Bulk fluid relaxation can often be neglected but can be important when water is in very large
pores, which may be the case in vuggy carbonates, and when, therefore, hydrogen protons rarely
contact a surface. Water in a test tube has a long T2 relaxation time of 3700 msec at 40°C, a value
that may be approached in a rock with very large vugs. Bulk relaxation also matters when non-
movable hydrocarbon is present in the measurement region: the nonwetting phase does not
contact the pore surface, and so it cannot be relaxed by the surface relaxation mechanism; in
addition, increasing fluid viscosity shortens bulk relaxation times.
Grain surface relaxation is, by far, the most important process affecting relaxation times. Because
of complex atomic-level electromagnetic field interactions at the grain surface, there is a high
probability -characterized by a parameter called the surface relaxivity, ρ2- that the proton in the
fluid will relax when it encounters a grain surface. For a given grain type, e.g. in sandstones, the
speed of relaxation depends on how frequently protons can collide with the surface, and this
depends on the surface-to-volume ratio (s/v) and thereby on pore size. For example, relaxation
times for a sandstone typically range from 10 msec for small pores to 500 msec for large pores.

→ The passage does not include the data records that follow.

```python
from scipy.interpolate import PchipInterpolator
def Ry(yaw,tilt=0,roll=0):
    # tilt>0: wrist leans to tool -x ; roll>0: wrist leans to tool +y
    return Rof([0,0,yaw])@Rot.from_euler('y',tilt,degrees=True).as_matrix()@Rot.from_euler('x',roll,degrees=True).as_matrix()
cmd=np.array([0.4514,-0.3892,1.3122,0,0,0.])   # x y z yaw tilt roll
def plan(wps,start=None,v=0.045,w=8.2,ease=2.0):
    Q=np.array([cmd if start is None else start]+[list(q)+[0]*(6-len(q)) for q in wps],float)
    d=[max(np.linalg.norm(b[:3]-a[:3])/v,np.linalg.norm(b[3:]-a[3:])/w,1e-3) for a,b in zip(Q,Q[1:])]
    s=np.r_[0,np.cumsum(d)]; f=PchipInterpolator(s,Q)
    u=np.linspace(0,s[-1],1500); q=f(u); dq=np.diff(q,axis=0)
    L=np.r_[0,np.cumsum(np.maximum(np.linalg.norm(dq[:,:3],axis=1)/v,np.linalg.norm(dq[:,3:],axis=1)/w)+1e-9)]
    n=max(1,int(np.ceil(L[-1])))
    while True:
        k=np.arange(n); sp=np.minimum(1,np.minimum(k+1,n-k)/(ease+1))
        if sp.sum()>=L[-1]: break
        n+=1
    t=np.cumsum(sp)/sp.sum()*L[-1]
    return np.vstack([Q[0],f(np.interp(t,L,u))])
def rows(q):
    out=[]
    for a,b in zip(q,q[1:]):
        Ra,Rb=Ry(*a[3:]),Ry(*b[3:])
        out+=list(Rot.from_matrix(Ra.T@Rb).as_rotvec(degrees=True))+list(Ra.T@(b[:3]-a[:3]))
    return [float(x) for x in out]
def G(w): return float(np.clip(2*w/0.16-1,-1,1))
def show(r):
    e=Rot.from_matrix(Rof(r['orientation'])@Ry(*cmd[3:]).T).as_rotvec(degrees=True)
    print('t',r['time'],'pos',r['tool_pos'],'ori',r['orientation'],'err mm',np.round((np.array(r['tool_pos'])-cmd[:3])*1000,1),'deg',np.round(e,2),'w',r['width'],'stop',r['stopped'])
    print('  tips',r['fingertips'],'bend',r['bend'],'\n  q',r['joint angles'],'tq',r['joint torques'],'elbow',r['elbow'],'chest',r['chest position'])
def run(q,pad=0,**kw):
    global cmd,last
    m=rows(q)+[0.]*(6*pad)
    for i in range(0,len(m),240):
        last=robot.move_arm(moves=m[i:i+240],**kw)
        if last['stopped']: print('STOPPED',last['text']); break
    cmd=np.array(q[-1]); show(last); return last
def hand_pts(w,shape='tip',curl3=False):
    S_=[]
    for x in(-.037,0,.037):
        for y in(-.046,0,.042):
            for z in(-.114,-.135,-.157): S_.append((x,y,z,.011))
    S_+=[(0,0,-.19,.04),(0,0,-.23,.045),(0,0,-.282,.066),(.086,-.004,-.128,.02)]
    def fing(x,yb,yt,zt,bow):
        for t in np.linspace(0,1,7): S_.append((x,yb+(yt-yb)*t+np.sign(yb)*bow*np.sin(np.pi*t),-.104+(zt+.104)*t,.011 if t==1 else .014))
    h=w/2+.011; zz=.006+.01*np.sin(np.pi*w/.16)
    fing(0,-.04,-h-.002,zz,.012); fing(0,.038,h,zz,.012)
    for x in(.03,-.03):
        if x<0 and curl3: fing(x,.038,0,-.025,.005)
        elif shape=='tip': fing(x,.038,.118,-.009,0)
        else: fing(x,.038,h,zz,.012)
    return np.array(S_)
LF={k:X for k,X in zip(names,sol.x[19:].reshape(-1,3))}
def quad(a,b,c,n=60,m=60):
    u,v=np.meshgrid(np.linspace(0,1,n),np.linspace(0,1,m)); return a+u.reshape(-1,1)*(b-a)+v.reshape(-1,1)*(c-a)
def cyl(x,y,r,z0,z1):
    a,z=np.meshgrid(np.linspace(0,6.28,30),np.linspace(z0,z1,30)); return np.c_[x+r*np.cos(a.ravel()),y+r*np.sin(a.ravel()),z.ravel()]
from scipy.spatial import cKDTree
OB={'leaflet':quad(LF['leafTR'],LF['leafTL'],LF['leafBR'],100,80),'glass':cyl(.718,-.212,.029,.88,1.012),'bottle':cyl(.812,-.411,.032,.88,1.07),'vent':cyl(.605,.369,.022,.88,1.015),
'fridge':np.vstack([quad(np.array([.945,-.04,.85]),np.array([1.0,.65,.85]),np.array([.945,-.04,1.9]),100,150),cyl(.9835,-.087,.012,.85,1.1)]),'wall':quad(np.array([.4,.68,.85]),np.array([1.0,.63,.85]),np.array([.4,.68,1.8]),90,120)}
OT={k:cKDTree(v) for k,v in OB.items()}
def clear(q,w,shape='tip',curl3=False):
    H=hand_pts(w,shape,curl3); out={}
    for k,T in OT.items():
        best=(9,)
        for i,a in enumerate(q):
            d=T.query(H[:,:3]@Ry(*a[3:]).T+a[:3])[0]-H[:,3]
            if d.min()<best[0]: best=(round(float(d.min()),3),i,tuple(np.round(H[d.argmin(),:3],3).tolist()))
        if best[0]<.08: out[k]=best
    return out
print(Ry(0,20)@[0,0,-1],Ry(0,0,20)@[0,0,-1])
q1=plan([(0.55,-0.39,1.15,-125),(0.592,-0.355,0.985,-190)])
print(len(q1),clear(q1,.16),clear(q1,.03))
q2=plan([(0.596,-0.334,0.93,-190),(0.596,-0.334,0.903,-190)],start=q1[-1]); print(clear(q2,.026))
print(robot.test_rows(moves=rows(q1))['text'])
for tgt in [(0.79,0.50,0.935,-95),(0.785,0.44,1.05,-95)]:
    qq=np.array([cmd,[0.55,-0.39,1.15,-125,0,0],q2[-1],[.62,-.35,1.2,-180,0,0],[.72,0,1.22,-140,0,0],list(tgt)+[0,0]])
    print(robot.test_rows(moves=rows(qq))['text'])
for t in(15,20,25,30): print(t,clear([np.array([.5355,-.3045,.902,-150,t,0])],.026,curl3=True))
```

Collisions are less frequent in large pores that have a small s/v and relaxation times are, therefore,
relatively long. Conversely, small pores have a large s/v and short relaxation times.
For a single pore, nuclear spin magnetization decays exponentially, and the signal amplitude
decays with time constant T2 = (ρ2.(s/v))-1. Rocks have a distribution of pore sizes, each with its
own value of s/v. The NMR signal is the sum of the signals coming from all the pores located in
the measurement volume. The initial NMR signal amplitude is thus proportional to porosity; its
overall decay is the sum of the individual decays, which reflects pore size distribution. Separating
out ranges of T2 values by a mathematical inversion process produces the T2 distribution curve.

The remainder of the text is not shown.